アラカルト Macの知恵の実

パスワードはもういらなくなるの?

文●牧野武文

フリーライター・牧野武文氏が消費者目線でApple周りの事象を独自の視点で考察。

iPhone Xは、iPhone10周年にふさわしい過去の総決算と未来への萌芽を併せ持つ機種となった。特に個人的に注目しているのが、フェイスID(Face ID)だ。これにより、世の中に顔認証が普及するのではないかと期待が高まる。生体認証の普及で、あの面倒なパスワードはもう使わなくてよくなるのだろうか。これが今回の疑問だ。

 

次の10年を見据えたフェイスIDの先進性

iPhone Xがかなりの人気だ。私の周りでも「iPhone Xを買うためにiPhone 8は買い控えた」という人が結構いる。ベゼルレスデザイン、OLED採用、ワイヤレス充電など、これまでiPhoneが目指してきたものの集大成になっていると感じたユーザが多いのだろう。個人的に未来を感じたのがフェイスIDだ。顔認証技術を搭載したことで、iPhoneは次の10年もモバイルの世界をリードしていくだろう。

もちろん顔認証技術は最近のものではない。10年ほど前からすでに実用として使われ始めていたが、機器が高価なため特定の用途に限定されて使われきた経緯がある。また、プライバシー侵害の問題もあって広く普及しなかった。このハードルを、アップルはやすやすと乗り越えて見せた。11万2800円からというiPhone Xの価格は「顔認識端末の価格」として見ても激安であり、なおかつ個人が使うものだからプライバシー侵害の問題もクリアできる。なにより、世界中で膨大な台数が使われるiPhone Xにより「顔認識端末」が一気に広く普及するインパクトは大きい。

ユーザ体験を劇的に改善する顔認証

顔認証が素晴らしいのは、さまざまなシーンでユーザ体験を劇的に改善できる点だ。たとえば、カフェを考えていただきたい。都心にある多くのカフェは、ユーザ体験は最悪の状態に近い。混雑時は、まず注文レジに並び、さらに商品の受け取りカウンターの前で待たなければならない。さらには「ご注文の前にお席の確保をお願いします」などと、およそ客がやるべきではないことまでしなくてはならない。店舗側は顧客から「決済」「オーダー」「座席」の3つの情報を知るために、顧客のユーザ体験を犠牲にしても、カウンターに並ばせなければならないのだ。

これが、顔認証技術を取り入れることで劇的に改善する。その実例がすでに中国浙江省杭州市にある。IT企業アリババとケンタッキーフライドチキンが協力して出店したレストラン「KPRO」だ。KPROでは入口に大きなタッチパネルが用意されていて、その前に立つと顔認証が行われる(自分の顔写真はあらかじめスマートフォンアプリに登録し、スマホ決済口座と紐づけておく)。

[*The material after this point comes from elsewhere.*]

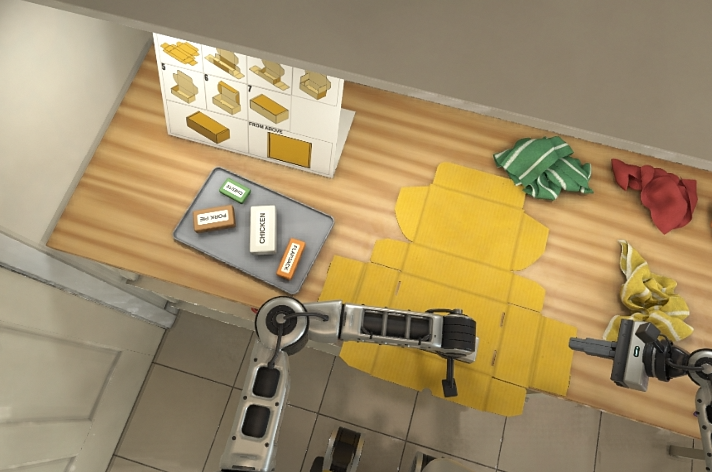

すると、次にメニュー一覧が現れるので、食べたいものをタッチして選ぶ。座席表が表示され、空いている座席をタッチ。あとは、指定した座席に座っていれば注文した料理をスタッフが運んできてくれる。食べ終わったら食器を返却口に返してそのまま帰ればいい。代金は自動的にスマホ決済から引き落とされる。

ここでは「注文レジに並ぶ」「商品カウンターに並ぶ」「座席を確保する」というユーザ体験の問題点が見事に解消されている。しかも、スタッフ側の業務負担も大きく軽減される。レジ業務、フロア業務(座席への誘導)が不要になるからだ。

KPROでは、この顔認証をSmile to Pay(スマイル決済)と呼んでいる。将来は顔認証プロセスをステルス化して、メニューと座席を選択している間に顔認証を済ませるという。まさに理想的な「顔パスレストラン」が実現寸前なのだ。